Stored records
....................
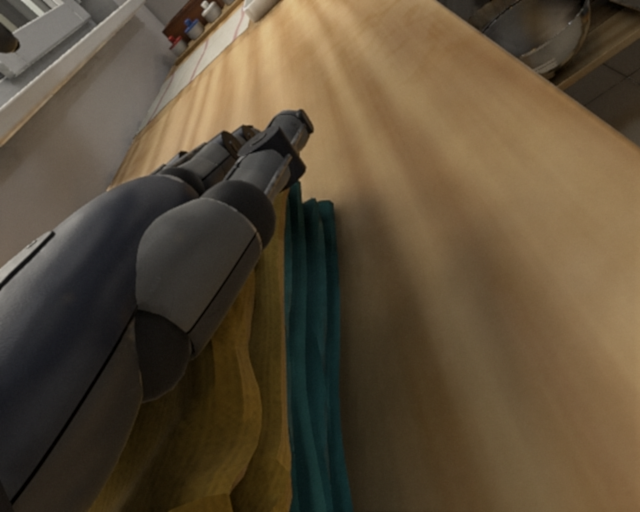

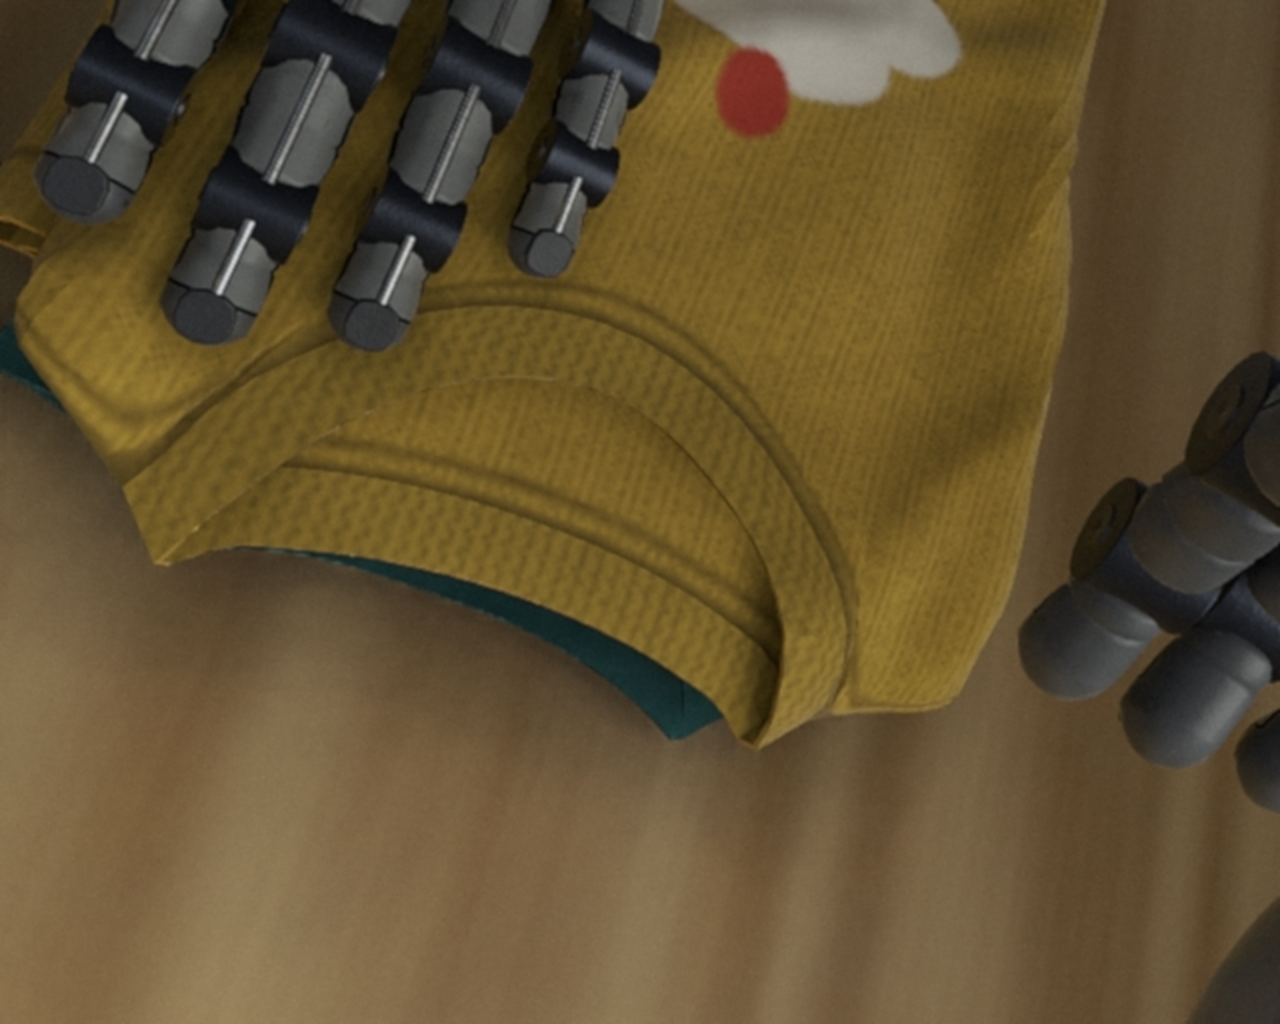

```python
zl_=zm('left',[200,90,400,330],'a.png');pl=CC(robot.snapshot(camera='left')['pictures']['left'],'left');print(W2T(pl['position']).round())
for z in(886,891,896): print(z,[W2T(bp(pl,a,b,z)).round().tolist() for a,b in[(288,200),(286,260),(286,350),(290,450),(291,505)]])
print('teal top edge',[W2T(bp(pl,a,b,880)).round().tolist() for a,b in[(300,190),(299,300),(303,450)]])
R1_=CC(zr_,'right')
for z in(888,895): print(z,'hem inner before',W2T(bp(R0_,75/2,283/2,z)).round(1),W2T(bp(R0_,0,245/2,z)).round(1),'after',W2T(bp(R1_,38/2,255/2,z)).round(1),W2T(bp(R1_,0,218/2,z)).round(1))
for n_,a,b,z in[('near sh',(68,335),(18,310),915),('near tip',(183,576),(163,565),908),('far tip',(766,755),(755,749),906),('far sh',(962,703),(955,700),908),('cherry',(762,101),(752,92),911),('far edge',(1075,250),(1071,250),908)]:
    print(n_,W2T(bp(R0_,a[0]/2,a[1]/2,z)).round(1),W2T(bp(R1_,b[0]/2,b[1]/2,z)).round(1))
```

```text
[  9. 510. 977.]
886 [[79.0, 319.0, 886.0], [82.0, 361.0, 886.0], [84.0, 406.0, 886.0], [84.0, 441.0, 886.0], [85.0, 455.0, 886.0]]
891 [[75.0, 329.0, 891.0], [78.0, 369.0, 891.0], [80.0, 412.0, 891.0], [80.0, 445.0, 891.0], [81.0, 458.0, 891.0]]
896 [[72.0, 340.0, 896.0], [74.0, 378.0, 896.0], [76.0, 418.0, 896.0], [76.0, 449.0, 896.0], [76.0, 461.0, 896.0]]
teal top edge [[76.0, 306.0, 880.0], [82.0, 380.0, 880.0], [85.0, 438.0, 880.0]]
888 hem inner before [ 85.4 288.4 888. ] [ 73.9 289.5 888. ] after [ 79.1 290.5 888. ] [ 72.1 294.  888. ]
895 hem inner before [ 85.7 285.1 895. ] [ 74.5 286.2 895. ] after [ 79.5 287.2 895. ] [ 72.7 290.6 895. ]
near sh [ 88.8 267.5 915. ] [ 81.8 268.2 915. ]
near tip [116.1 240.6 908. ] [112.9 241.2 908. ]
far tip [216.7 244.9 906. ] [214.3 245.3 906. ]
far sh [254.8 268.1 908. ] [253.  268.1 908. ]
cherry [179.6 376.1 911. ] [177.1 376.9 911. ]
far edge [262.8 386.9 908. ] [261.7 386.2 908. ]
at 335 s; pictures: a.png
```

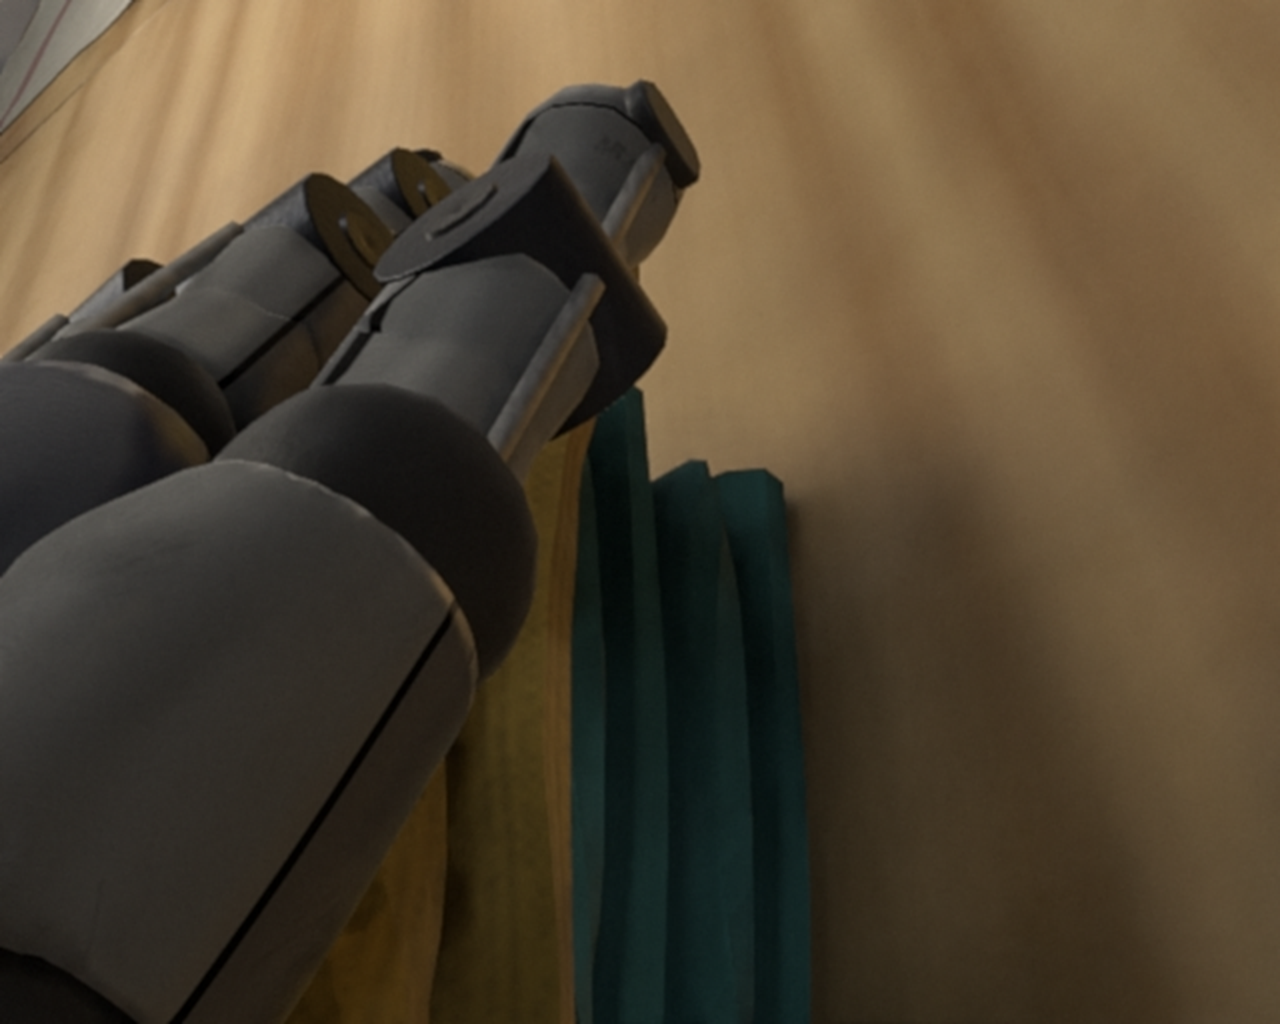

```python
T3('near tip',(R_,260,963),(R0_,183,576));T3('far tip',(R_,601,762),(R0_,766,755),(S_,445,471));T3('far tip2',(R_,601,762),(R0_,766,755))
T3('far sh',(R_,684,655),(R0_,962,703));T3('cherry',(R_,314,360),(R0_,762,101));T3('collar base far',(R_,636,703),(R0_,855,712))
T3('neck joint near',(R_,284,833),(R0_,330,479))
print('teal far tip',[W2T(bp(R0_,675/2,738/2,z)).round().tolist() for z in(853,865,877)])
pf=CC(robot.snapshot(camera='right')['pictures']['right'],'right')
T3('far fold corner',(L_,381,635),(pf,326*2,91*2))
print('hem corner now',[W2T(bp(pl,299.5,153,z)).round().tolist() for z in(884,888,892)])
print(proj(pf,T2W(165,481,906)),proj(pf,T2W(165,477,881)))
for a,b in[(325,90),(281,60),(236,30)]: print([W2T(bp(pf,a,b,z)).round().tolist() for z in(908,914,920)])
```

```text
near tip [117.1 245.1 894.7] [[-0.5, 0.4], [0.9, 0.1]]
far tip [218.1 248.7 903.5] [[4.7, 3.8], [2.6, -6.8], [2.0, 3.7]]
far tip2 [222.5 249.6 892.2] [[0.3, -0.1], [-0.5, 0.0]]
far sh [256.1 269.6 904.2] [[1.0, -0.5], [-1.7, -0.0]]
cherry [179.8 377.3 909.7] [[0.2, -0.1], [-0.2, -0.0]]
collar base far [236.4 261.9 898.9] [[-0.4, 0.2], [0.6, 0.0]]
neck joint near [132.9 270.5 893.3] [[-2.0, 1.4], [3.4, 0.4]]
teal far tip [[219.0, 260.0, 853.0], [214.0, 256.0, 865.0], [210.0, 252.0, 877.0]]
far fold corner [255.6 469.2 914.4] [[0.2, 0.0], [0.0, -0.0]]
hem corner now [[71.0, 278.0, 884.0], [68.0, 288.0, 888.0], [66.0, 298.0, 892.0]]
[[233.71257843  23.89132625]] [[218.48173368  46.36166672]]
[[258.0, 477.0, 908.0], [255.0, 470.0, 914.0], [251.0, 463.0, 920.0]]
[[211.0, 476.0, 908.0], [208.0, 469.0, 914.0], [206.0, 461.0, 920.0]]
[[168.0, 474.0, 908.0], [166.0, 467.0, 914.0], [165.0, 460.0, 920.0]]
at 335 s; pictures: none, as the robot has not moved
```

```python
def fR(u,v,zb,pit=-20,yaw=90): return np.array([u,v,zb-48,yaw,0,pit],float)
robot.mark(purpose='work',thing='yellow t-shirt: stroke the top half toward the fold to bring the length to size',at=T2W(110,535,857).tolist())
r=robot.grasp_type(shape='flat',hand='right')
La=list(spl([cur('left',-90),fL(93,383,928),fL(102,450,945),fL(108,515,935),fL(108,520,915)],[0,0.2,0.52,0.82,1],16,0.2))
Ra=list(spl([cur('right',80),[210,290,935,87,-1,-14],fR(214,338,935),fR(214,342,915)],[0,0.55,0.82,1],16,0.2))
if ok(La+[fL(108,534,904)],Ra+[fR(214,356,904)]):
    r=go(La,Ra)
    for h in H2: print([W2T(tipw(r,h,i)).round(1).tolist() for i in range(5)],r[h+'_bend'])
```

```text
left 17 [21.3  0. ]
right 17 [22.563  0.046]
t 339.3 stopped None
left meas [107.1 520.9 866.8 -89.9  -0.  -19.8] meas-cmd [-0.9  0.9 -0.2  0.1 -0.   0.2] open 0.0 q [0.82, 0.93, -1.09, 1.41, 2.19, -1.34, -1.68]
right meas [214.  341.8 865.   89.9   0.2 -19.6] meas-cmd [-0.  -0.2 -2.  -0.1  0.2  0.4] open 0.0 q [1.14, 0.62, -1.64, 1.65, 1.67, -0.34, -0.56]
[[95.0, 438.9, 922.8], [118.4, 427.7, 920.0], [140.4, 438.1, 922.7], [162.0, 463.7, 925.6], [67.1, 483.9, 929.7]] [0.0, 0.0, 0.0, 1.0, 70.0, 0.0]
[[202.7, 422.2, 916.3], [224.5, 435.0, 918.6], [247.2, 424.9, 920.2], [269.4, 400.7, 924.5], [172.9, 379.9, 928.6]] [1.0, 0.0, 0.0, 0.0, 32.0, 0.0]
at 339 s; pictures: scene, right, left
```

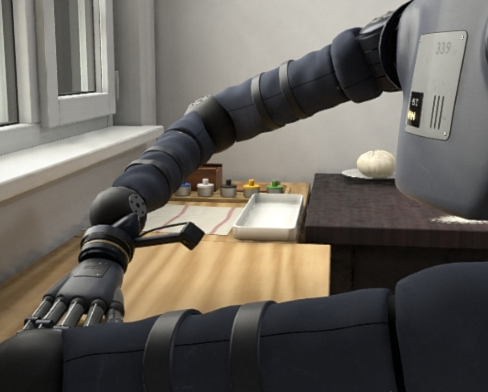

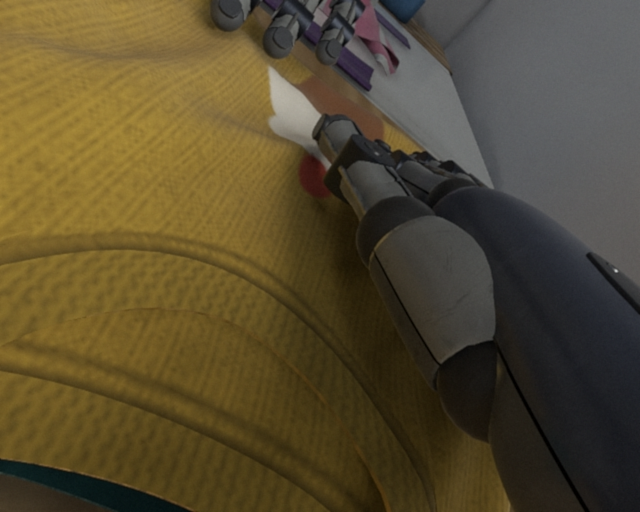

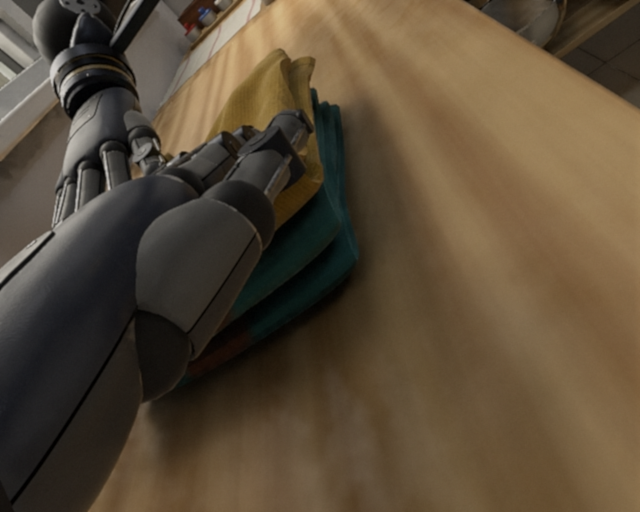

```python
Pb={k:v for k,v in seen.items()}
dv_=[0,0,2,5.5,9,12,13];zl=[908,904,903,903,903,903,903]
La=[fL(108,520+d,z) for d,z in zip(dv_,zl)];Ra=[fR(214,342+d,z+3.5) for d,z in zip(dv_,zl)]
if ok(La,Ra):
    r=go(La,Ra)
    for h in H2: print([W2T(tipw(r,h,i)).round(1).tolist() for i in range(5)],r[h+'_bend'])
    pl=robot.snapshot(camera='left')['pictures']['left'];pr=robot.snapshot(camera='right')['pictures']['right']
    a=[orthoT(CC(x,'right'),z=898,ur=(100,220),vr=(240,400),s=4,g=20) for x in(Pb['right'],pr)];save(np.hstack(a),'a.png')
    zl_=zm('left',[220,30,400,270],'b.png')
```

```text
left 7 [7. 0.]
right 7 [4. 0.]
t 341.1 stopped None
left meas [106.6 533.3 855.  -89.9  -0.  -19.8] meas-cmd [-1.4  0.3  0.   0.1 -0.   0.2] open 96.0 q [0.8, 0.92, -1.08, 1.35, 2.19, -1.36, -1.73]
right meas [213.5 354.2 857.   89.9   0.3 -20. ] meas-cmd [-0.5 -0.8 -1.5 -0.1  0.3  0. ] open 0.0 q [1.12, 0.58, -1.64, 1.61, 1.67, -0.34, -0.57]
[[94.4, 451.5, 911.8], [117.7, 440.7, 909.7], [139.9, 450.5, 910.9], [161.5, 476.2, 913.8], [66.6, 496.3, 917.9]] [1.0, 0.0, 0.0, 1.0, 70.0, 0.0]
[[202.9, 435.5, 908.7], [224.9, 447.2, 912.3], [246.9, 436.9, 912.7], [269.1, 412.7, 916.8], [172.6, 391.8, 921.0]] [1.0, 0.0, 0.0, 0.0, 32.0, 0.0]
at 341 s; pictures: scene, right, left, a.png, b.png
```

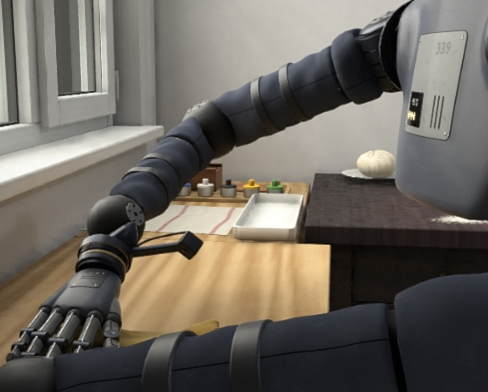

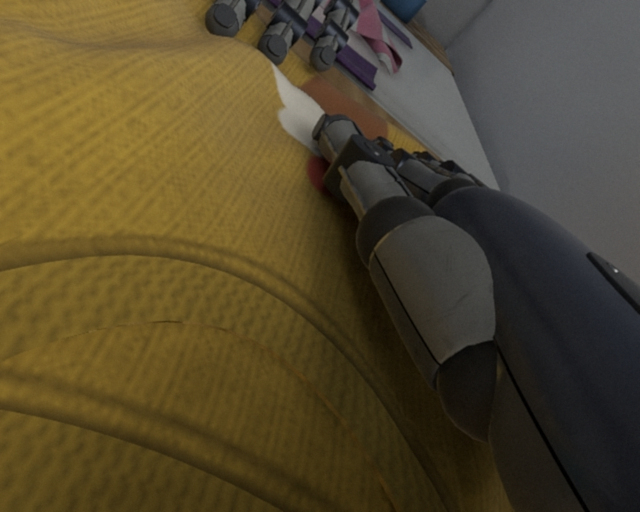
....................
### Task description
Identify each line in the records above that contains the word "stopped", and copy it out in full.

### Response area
t 339.3 stopped None
t 341.1 stopped None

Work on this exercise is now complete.